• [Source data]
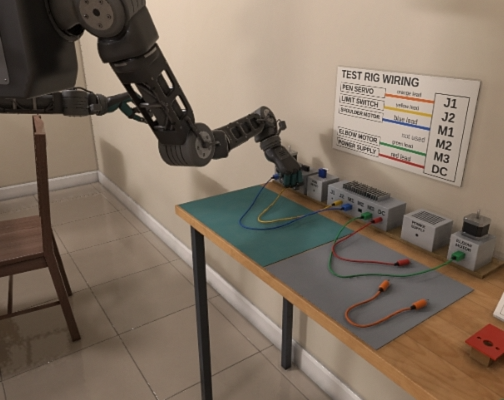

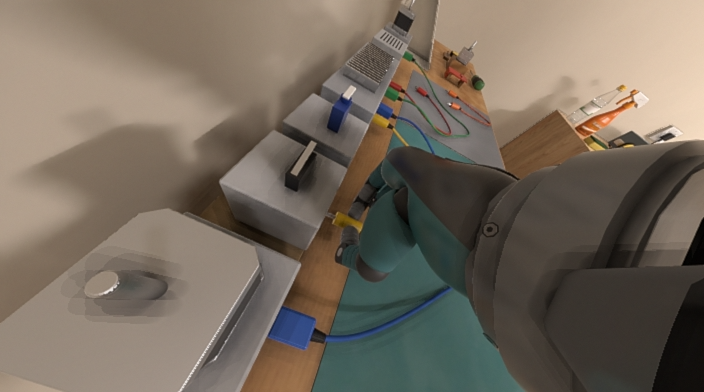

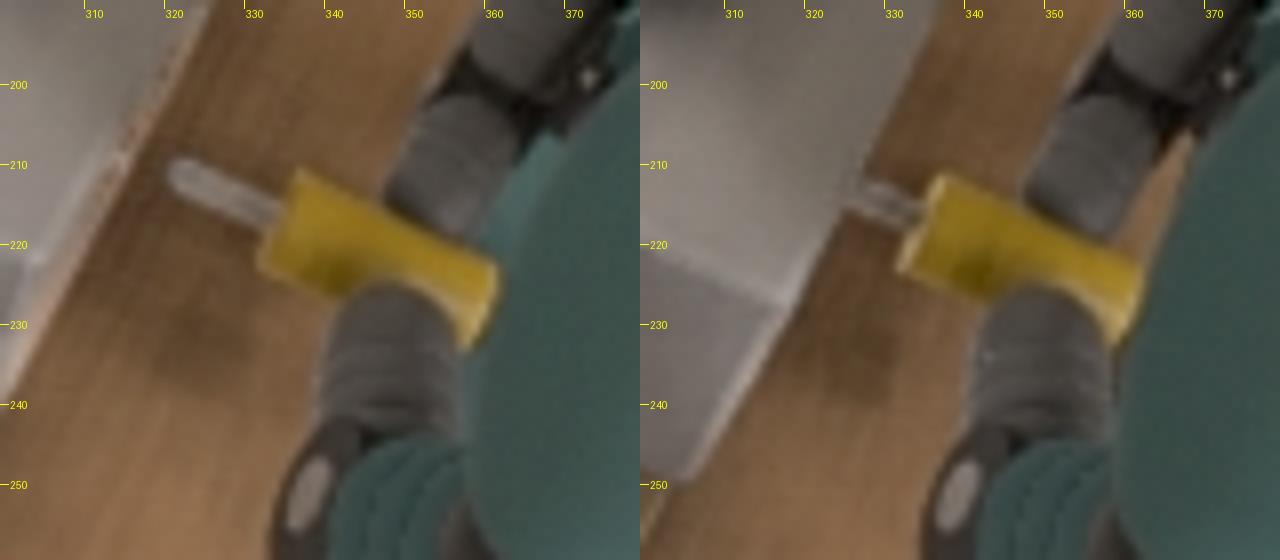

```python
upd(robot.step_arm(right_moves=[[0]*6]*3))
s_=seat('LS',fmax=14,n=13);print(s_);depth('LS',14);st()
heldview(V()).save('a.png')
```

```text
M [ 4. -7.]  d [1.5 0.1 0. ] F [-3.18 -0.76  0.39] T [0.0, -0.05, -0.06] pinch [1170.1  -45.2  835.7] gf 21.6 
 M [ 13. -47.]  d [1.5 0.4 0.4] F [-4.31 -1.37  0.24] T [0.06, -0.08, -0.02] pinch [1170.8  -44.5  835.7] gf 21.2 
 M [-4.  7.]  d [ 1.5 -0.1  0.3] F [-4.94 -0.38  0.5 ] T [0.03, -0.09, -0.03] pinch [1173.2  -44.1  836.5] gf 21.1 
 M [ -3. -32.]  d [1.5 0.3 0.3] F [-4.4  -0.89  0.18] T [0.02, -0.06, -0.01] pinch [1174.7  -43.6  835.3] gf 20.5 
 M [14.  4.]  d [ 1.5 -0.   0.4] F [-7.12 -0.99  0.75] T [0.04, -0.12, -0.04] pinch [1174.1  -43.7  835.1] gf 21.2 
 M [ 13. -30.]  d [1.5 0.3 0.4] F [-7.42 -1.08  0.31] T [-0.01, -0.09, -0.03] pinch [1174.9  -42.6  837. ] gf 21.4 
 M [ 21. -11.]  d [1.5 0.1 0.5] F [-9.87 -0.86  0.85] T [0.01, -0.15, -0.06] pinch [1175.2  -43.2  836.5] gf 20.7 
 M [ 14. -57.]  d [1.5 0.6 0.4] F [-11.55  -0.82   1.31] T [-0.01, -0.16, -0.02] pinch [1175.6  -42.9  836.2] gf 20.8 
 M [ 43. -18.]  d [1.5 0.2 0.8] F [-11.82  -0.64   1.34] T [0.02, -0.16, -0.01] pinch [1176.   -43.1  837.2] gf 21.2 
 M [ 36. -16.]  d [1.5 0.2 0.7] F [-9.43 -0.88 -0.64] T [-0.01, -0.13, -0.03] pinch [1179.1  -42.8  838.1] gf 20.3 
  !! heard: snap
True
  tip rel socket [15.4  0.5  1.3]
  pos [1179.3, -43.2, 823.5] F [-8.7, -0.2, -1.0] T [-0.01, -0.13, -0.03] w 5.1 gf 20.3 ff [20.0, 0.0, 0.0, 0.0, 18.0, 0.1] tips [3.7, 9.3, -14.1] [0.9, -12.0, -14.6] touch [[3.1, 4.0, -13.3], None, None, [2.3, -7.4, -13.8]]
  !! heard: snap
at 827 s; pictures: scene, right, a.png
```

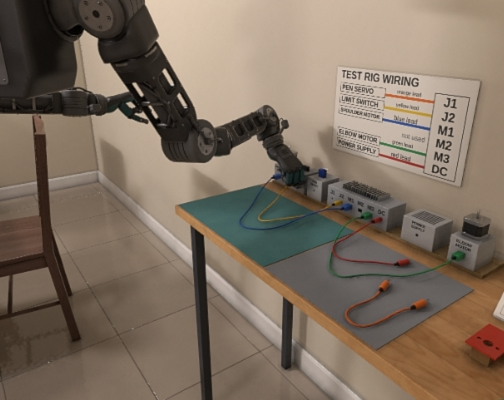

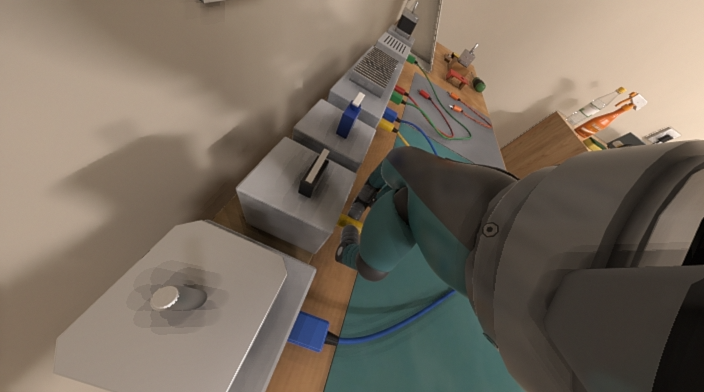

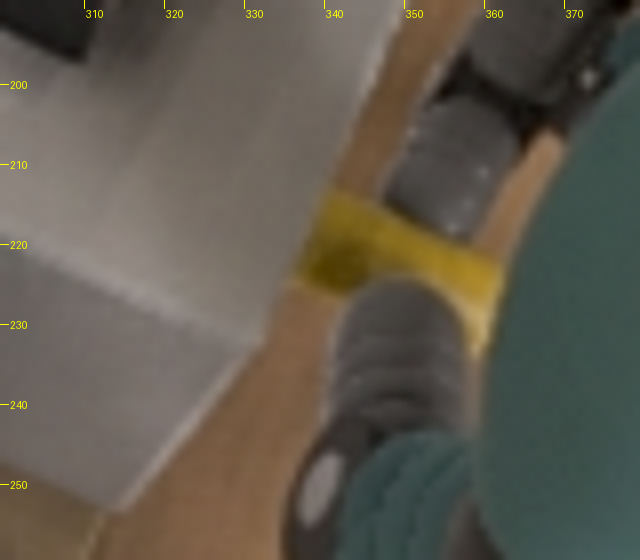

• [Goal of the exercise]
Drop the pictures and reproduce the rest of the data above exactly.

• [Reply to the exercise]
```python
upd(robot.step_arm(right_moves=[[0]*6]*3))
s_=seat('LS',fmax=14,n=13);print(s_);depth('LS',14);st()
heldview(V()).save('a.png')
```

```text
M [ 4. -7.]  d [1.5 0.1 0. ] F [-3.18 -0.76  0.39] T [0.0, -0.05, -0.06] pinch [1170.1  -45.2  835.7] gf 21.6 
 M [ 13. -47.]  d [1.5 0.4 0.4] F [-4.31 -1.37  0.24] T [0.06, -0.08, -0.02] pinch [1170.8  -44.5  835.7] gf 21.2 
 M [-4.  7.]  d [ 1.5 -0.1  0.3] F [-4.94 -0.38  0.5 ] T [0.03, -0.09, -0.03] pinch [1173.2  -44.1  836.5] gf 21.1 
 M [ -3. -32.]  d [1.5 0.3 0.3] F [-4.4  -0.89  0.18] T [0.02, -0.06, -0.01] pinch [1174.7  -43.6  835.3] gf 20.5 
 M [14.  4.]  d [ 1.5 -0.   0.4] F [-7.12 -0.99  0.75] T [0.04, -0.12, -0.04] pinch [1174.1  -43.7  835.1] gf 21.2 
 M [ 13. -30.]  d [1.5 0.3 0.4] F [-7.42 -1.08  0.31] T [-0.01, -0.09, -0.03] pinch [1174.9  -42.6  837. ] gf 21.4 
 M [ 21. -11.]  d [1.5 0.1 0.5] F [-9.87 -0.86  0.85] T [0.01, -0.15, -0.06] pinch [1175.2  -43.2  836.5] gf 20.7 
 M [ 14. -57.]  d [1.5 0.6 0.4] F [-11.55  -0.82   1.31] T [-0.01, -0.16, -0.02] pinch [1175.6  -42.9  836.2] gf 20.8 
 M [ 43. -18.]  d [1.5 0.2 0.8] F [-11.82  -0.64   1.34] T [0.02, -0.16, -0.01] pinch [1176.   -43.1  837.2] gf 21.2 
 M [ 36. -16.]  d [1.5 0.2 0.7] F [-9.43 -0.88 -0.64] T [-0.01, -0.13, -0.03] pinch [1179.1  -42.8  838.1] gf 20.3 
  !! heard: snap
True
  tip rel socket [15.4  0.5  1.3]
  pos [1179.3, -43.2, 823.5] F [-8.7, -0.2, -1.0] T [-0.01, -0.13, -0.03] w 5.1 gf 20.3 ff [20.0, 0.0, 0.0, 0.0, 18.0, 0.1] tips [3.7, 9.3, -14.1] [0.9, -12.0, -14.6] touch [[3.1, 4.0, -13.3], None, None, [2.3, -7.4, -13.8]]
  !! heard: snap
at 827 s; pictures: scene, right, a.png
```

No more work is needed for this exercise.